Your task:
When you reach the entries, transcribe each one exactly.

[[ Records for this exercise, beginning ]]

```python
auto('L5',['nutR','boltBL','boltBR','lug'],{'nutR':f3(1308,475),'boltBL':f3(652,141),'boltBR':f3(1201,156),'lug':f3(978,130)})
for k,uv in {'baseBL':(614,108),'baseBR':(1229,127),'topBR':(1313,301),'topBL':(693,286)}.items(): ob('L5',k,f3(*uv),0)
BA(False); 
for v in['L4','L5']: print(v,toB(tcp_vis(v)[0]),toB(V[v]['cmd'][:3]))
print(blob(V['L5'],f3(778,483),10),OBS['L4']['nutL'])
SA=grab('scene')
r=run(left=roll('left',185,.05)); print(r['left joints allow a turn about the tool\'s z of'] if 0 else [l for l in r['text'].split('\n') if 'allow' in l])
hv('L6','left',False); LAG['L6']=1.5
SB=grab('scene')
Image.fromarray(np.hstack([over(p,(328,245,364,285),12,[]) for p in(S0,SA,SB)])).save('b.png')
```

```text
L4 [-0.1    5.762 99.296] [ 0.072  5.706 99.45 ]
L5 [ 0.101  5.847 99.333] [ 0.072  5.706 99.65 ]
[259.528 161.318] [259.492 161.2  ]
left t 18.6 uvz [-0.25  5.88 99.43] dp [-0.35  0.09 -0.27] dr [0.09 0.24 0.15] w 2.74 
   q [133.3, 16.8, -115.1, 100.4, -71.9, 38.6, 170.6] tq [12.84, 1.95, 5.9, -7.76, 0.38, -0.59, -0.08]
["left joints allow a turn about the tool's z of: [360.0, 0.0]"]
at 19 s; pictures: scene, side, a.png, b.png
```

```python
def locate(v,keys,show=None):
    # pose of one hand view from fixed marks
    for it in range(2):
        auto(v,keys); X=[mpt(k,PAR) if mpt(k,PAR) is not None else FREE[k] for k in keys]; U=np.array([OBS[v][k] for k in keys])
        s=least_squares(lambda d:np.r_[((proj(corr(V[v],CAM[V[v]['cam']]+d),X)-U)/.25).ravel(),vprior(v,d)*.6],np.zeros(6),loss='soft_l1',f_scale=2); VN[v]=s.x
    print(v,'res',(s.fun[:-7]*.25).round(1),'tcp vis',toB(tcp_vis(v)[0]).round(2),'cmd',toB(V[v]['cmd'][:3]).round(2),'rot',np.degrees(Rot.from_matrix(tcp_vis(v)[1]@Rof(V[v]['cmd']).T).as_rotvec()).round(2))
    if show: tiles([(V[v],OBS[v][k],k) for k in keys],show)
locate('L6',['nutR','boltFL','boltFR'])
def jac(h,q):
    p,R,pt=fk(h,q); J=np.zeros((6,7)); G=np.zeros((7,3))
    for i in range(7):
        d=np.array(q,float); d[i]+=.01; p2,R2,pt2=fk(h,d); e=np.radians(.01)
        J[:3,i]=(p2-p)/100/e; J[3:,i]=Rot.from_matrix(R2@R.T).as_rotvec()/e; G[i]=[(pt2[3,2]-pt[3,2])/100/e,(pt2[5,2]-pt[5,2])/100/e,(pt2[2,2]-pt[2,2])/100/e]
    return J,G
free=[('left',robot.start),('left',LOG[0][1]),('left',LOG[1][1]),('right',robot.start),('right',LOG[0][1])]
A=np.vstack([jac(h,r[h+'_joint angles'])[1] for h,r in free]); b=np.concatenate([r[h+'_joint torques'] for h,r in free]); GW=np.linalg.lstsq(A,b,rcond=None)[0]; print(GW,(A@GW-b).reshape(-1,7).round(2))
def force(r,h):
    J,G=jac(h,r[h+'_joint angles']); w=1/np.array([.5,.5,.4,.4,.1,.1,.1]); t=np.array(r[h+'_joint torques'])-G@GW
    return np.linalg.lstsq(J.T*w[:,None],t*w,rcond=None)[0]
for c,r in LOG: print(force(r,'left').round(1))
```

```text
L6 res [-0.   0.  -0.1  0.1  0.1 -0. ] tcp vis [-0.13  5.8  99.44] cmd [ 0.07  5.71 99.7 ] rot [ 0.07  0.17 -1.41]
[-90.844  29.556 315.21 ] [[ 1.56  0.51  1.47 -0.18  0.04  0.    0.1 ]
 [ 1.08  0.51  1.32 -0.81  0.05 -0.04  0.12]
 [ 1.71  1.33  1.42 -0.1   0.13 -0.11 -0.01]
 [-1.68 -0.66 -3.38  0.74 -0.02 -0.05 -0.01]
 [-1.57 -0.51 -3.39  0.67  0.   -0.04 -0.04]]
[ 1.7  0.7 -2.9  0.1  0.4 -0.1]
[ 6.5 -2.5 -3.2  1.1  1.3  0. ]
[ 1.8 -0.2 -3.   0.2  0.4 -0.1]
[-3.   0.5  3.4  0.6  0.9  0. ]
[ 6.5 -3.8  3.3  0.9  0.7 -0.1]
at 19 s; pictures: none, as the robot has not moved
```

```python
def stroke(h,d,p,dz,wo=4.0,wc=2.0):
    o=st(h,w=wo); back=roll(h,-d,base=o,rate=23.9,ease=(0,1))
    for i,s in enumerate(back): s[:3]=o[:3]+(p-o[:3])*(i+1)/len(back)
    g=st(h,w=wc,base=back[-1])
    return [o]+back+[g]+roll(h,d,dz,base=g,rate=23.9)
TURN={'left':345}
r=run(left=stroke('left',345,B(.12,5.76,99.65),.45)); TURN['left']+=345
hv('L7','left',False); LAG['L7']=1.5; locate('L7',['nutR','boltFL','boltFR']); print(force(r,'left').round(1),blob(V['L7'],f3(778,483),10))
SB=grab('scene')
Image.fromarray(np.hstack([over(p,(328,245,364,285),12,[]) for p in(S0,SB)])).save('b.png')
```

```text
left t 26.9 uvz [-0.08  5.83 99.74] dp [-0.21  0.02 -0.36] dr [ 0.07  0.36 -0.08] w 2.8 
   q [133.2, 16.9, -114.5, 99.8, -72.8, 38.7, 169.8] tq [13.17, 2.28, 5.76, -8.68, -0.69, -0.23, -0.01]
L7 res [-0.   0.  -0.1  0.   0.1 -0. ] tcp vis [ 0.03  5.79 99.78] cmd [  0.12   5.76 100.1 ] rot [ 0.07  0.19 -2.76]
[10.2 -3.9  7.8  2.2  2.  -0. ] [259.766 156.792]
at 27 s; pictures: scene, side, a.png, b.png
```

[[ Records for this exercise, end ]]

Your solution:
```python
auto('L5',['nutR','boltBL','boltBR','lug'],{'nutR':f3(1308,475),'boltBL':f3(652,141),'boltBR':f3(1201,156),'lug':f3(978,130)})
for k,uv in {'baseBL':(614,108),'baseBR':(1229,127),'topBR':(1313,301),'topBL':(693,286)}.items(): ob('L5',k,f3(*uv),0)
BA(False); 
for v in['L4','L5']: print(v,toB(tcp_vis(v)[0]),toB(V[v]['cmd'][:3]))
print(blob(V['L5'],f3(778,483),10),OBS['L4']['nutL'])
SA=grab('scene')
r=run(left=roll('left',185,.05)); print(r['left joints allow a turn about the tool\'s z of'] if 0 else [l for l in r['text'].split('\n') if 'allow' in l])
hv('L6','left',False); LAG['L6']=1.5
SB=grab('scene')
Image.fromarray(np.hstack([over(p,(328,245,364,285),12,[]) for p in(S0,SA,SB)])).save('b.png')
```

```text
L4 [-0.1    5.762 99.296] [ 0.072  5.706 99.45 ]
L5 [ 0.101  5.847 99.333] [ 0.072  5.706 99.65 ]
[259.528 161.318] [259.492 161.2  ]
left t 18.6 uvz [-0.25  5.88 99.43] dp [-0.35  0.09 -0.27] dr [0.09 0.24 0.15] w 2.74 
   q [133.3, 16.8, -115.1, 100.4, -71.9, 38.6, 170.6] tq [12.84, 1.95, 5.9, -7.76, 0.38, -0.59, -0.08]
["left joints allow a turn about the tool's z of: [360.0, 0.0]"]
at 19 s; pictures: scene, side, a.png, b.png
```

```python
def locate(v,keys,show=None):
    # pose of one hand view from fixed marks
    for it in range(2):
        auto(v,keys); X=[mpt(k,PAR) if mpt(k,PAR) is not None else FREE[k] for k in keys]; U=np.array([OBS[v][k] for k in keys])
        s=least_squares(lambda d:np.r_[((proj(corr(V[v],CAM[V[v]['cam']]+d),X)-U)/.25).ravel(),vprior(v,d)*.6],np.zeros(6),loss='soft_l1',f_scale=2); VN[v]=s.x
    print(v,'res',(s.fun[:-7]*.25).round(1),'tcp vis',toB(tcp_vis(v)[0]).round(2),'cmd',toB(V[v]['cmd'][:3]).round(2),'rot',np.degrees(Rot.from_matrix(tcp_vis(v)[1]@Rof(V[v]['cmd']).T).as_rotvec()).round(2))
    if show: tiles([(V[v],OBS[v][k],k) for k in keys],show)
locate('L6',['nutR','boltFL','boltFR'])
def jac(h,q):
    p,R,pt=fk(h,q); J=np.zeros((6,7)); G=np.zeros((7,3))
    for i in range(7):
        d=np.array(q,float); d[i]+=.01; p2,R2,pt2=fk(h,d); e=np.radians(.01)
        J[:3,i]=(p2-p)/100/e; J[3:,i]=Rot.from_matrix(R2@R.T).as_rotvec()/e; G[i]=[(pt2[3,2]-pt[3,2])/100/e,(pt2[5,2]-pt[5,2])/100/e,(pt2[2,2]-pt[2,2])/100/e]
    return J,G
free=[('left',robot.start),('left',LOG[0][1]),('left',LOG[1][1]),('right',robot.start),('right',LOG[0][1])]
A=np.vstack([jac(h,r[h+'_joint angles'])[1] for h,r in free]); b=np.concatenate([r[h+'_joint torques'] for h,r in free]); GW=np.linalg.lstsq(A,b,rcond=None)[0]; print(GW,(A@GW-b).reshape(-1,7).round(2))
def force(r,h):
    J,G=jac(h,r[h+'_joint angles']); w=1/np.array([.5,.5,.4,.4,.1,.1,.1]); t=np.array(r[h+'_joint torques'])-G@GW
    return np.linalg.lstsq(J.T*w[:,None],t*w,rcond=None)[0]
for c,r in LOG: print(force(r,'left').round(1))
```

```text
L6 res [-0.   0.  -0.1  0.1  0.1 -0. ] tcp vis [-0.13  5.8  99.44] cmd [ 0.07  5.71 99.7 ] rot [ 0.07  0.17 -1.41]
[-90.844  29.556 315.21 ] [[ 1.56  0.51  1.47 -0.18  0.04  0.    0.1 ]
 [ 1.08  0.51  1.32 -0.81  0.05 -0.04  0.12]
 [ 1.71  1.33  1.42 -0.1   0.13 -0.11 -0.01]
 [-1.68 -0.66 -3.38  0.74 -0.02 -0.05 -0.01]
 [-1.57 -0.51 -3.39  0.67  0.   -0.04 -0.04]]
[ 1.7  0.7 -2.9  0.1  0.4 -0.1]
[ 6.5 -2.5 -3.2  1.1  1.3  0. ]
[ 1.8 -0.2 -3.   0.2  0.4 -0.1]
[-3.   0.5  3.4  0.6  0.9  0. ]
[ 6.5 -3.8  3.3  0.9  0.7 -0.1]
at 19 s; pictures: none, as the robot has not moved
```

```python
def stroke(h,d,p,dz,wo=4.0,wc=2.0):
    o=st(h,w=wo); back=roll(h,-d,base=o,rate=23.9,ease=(0,1))
    for i,s in enumerate(back): s[:3]=o[:3]+(p-o[:3])*(i+1)/len(back)
    g=st(h,w=wc,base=back[-1])
    return [o]+back+[g]+roll(h,d,dz,base=g,rate=23.9)
TURN={'left':345}
r=run(left=stroke('left',345,B(.12,5.76,99.65),.45)); TURN['left']+=345
hv('L7','left',False); LAG['L7']=1.5; locate('L7',['nutR','boltFL','boltFR']); print(force(r,'left').round(1),blob(V['L7'],f3(778,483),10))
SB=grab('scene')
Image.fromarray(np.hstack([over(p,(328,245,364,285),12,[]) for p in(S0,SB)])).save('b.png')
```

```text
left t 26.9 uvz [-0.08  5.83 99.74] dp [-0.21  0.02 -0.36] dr [ 0.07  0.36 -0.08] w 2.8 
   q [133.2, 16.9, -114.5, 99.8, -72.8, 38.7, 169.8] tq [13.17, 2.28, 5.76, -8.68, -0.69, -0.23, -0.01]
L7 res [-0.   0.  -0.1  0.   0.1 -0. ] tcp vis [ 0.03  5.79 99.78] cmd [  0.12   5.76 100.1 ] rot [ 0.07  0.19 -2.76]
[10.2 -3.9  7.8  2.2  2.  -0. ] [259.766 156.792]
at 27 s; pictures: scene, side, a.png, b.png
```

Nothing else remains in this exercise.